Bom tempo sem escrever. Além da falta de tempo, o principal motivo é que comecei a ler dois livros exaustivos, e dedicava qualquer intervalo para adiantar a leitura. São duas histórias de adolescentes, contadas em primeira pessoa, com algum experimentalismo narrativo. Nó na Garganta, de Patrick McCabe, é infinitamente melhor do que Vernon God Little, de DBC Pierre, mas ambos são de leitura problemática.
Quanto ao primeiro tive a sensação de ler Guimarães Rosa em eslovaco. Há poesia ali com certeza, além da óbvia delicadeza de sentimentos e ações, mas a força do livro é abafada por uma tradução que não lhe permite entrega total – é o tipo de livro que se lê especulando como estava escrito em inglês. Talvez tente uma segunda vez no original, mas já antecipo as dificuldades. Pontuação corre solta, deve haver muita expressão fortemente irlandesa, etc. Enfim, segue trecho aleatório:
“Um homem feito de bolhas tomava conta da escola para meninos maus era difícil de acreditar mas era verdade lá estava ele na janela sua cabeça de bolha enorme e para fora ele vem pulando pula pula e Como vai o senhor! Ele exclama para o sargento, nunca vi uma cabeça tão brilhante, branca e polida como a cabeça que Padre Bolha tinha. Como vão todos! ele diz de novo e o sargento começa a resfolegar e tenta ajeitar seu uniforme. Muito bem padre fizeram boa viagem não foi mal padre obrigado por perguntar.”
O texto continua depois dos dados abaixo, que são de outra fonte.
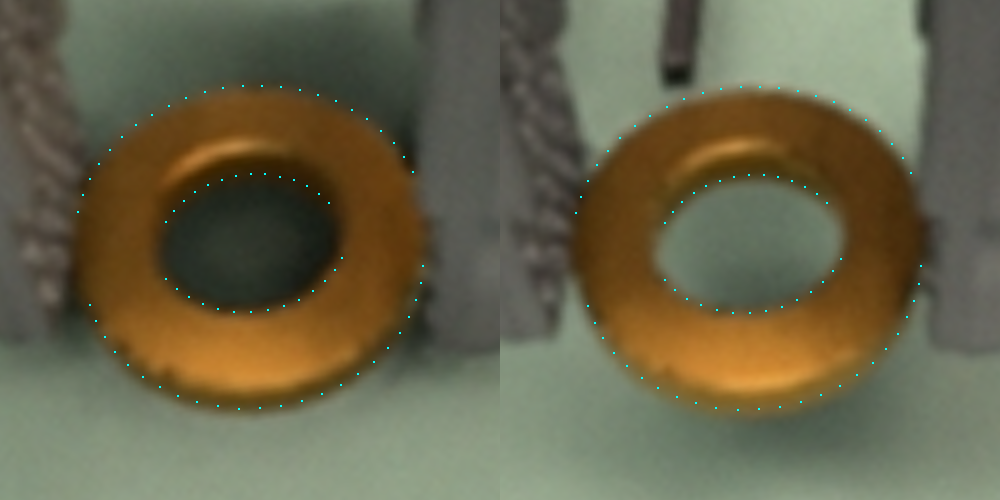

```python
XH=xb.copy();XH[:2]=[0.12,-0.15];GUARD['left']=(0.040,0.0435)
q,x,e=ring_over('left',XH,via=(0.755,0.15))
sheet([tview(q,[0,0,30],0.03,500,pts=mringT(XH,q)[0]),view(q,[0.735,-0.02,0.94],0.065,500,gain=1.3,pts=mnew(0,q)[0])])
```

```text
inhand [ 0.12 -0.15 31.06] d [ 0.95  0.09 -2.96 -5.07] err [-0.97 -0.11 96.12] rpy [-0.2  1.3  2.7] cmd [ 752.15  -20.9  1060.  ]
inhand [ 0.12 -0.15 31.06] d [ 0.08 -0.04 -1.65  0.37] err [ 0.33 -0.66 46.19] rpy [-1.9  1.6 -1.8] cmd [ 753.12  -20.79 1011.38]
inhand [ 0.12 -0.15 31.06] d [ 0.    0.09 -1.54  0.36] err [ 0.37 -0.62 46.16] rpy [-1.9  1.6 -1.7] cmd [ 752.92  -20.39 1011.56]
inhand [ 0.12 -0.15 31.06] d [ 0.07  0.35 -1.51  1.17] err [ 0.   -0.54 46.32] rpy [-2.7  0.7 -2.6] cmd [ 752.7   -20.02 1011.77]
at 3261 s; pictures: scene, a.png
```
Resumindo, Francie, garoto no interior da Irlanda nos anos 60, é perturbado pelo pai alcoólatra e pela mãe depressiva. Não por causa-efeito, ele cria um mundo sé dele, onde só é permitida a entrada do melhor amigo. Quando este começa a ignorá-lo, Francie vai ficando cada vez mais louco.
Quanto a Vernon God Little, de DBC (Dirty But Clean) Pierre, pseudônimo de Peter Warren Finlay, no todo, me lembra aquele clássico do Piores Clipes do Mundo, I'm too sexy for myself. Esse tipo de mal do ego também afeta escritores (e jornalistas), num terrível I'm too smart for myself. Não há um parágrafo nesse livro todo que não tenha sido escrito para ser espertinho e irônico, ou com a clara intenção de virar cult da cultura pop (hein?). Dá uma olhada:
“Adquiro um aprendizado: que caras mais idiotas do que eu acabam como encarregados. Veja como são as coisas. Não sou a porra de um gênio nem nada, mas esses retardados estão encarregados de cada um dos meus movimentos. O que estou começando a imaginar é que talvez apenas os imbecis estejam seguros neste mundo, os tais que andam a esmo com a manada, sem pensar em coisíssima nenhuma. Mas está me vendo? Tenho que pensar em cada porra de coisinha.”
O livro, vencedor do Booker Prize 2003, dá aquela péssima impressão causada pelos últimos diálogos de Clube da Luta, radiografia pop e rala da pós-modernidade, algo bizarro e cansativo, já que abafa qualquer possibilidade de conflito humano. Aliás, resumo: adolescente é acusado de cumplicidade num ataque de um aluno franco-atirador à escola local (Martirio, Texas), que deixou quase vinte mortos. A mídia manipula o caso, etc. Extremamente cansativo, mas acabou.